Data warehouse (DW) is a structured set of data accumulated from a wide range of sources within a company, used for fast, easy and comfortable reporting and data analysis. DW provides cleaned and sorted data, which are always available on many different combinations. DW combines historical and operative data, data from social networks and sensors and so on. Data can be loaded to DW either in real time or by nightly updates. Thanks to DW, accessing the data we need is easier, faster and flexible.
Reporting and data analysis systems
The system of data analysis (may exist independently or be part of data warehouse) creates flexible environment for analyzing and visualizing data, for predicting future trends and making forecasts. For additional benefit, you get clearer business processes, unified terminology and unified interpretation of data.

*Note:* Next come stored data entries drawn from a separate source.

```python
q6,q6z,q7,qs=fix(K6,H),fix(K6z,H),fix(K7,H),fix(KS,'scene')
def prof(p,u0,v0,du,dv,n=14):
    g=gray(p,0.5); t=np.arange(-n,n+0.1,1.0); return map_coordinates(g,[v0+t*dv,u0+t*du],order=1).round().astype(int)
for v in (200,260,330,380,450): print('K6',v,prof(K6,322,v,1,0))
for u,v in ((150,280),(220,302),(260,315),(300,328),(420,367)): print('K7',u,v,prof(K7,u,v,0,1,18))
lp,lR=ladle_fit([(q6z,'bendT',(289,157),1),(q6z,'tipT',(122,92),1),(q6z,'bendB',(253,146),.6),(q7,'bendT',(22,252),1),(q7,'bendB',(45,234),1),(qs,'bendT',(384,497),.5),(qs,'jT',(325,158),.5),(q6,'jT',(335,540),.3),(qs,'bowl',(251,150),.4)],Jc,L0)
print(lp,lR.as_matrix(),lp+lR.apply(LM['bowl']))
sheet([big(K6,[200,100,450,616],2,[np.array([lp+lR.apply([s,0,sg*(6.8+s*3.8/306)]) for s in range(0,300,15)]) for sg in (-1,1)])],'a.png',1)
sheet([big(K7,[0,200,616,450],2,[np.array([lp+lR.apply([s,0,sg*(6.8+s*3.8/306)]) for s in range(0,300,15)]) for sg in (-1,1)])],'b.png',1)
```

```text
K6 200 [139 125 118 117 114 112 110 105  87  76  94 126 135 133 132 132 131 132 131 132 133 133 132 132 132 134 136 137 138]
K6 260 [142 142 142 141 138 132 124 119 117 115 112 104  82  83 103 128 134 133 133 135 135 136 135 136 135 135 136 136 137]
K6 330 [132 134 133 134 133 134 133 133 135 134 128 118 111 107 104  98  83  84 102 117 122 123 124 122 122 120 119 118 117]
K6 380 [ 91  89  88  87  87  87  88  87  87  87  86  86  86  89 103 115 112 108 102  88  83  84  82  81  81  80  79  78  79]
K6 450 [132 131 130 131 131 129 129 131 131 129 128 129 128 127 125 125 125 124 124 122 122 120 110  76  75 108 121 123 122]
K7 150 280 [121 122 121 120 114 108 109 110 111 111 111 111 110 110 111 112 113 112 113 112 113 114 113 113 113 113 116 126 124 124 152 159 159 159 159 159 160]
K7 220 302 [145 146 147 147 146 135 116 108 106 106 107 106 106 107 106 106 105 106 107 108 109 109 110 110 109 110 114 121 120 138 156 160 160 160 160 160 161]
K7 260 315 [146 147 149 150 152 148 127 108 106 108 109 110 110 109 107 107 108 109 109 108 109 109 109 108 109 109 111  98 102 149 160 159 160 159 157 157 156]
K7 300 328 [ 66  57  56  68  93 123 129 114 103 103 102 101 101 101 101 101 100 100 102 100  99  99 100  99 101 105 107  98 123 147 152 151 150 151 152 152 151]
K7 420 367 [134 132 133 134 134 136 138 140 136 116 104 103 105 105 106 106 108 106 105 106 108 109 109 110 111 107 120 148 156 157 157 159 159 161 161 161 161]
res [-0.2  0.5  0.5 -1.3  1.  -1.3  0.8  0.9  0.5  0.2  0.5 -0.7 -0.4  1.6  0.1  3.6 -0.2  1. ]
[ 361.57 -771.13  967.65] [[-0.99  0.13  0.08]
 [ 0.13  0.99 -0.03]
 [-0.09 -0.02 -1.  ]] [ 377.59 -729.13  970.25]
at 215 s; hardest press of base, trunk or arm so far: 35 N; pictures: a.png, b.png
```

Performance management systems
The base of performance management system is Balanced Scorecard (BSC). This is a method of management, which relates daily activities of a company to its vision and strategic goals through a selection of carefully selected performance indicators (measures). For selecting the key performance indicators, the performance of a company is evaluated from four different perspectives: financial management, clients, business processes, personnel and development of the company. The system gathers the information about the most important performance indicators from departments or business areas to a central dashboard.
Data quality analysis and systems
There are always biases and numerical inconsistencies in data, having influence on values of management decisions and to the development of the entire organization. These must be identified, analyzed and fixed or hided before a report is produced. Data quality analysis gives a good review of data and potential data errors in database, analyzes why the data errors occur and gives suggestions for fixing and reducing their impact. We need to think about the data quality analysis before building data warehouse solutions, i.e. before the data errors start to influence the accuracy and usefulness of data analysis reports. The value of seeing the current picture and possible problems with the data gathered in the organization, obtained by performing data quality analysis, can be made permanent through implementing a data quality monitoring system.
Statistical analysis and data mining
Data mining is the process of sorting through large data sets to establish important relationships. The purpose of data mining is to find answers to the following questions:
- Who are the most profitable clients now and who should be in the future?
- Which clients most likely leave and go over to the competitors?
- How it is possible to maximize the profit per client?
- Who are the best candidates for buying new products?
Resta professional consultants and trainers can help you to choose and implement software for statistical data analysis and data mining. We can help you to form a suitable sample of clients or data, choose data analysis approach and accurate statistical methods for obtaining the desired results.
Clinical trials give the best results when they are carefully planned. The team of Resta will help to put together the plan of trial and to estimate how many participants are needed. Using typical data analysis methods for medical statistics, it is possible to find important information from the data. We help to identify suitable approaches for data analysis and most appropriate statistical methods obtaining reliable results.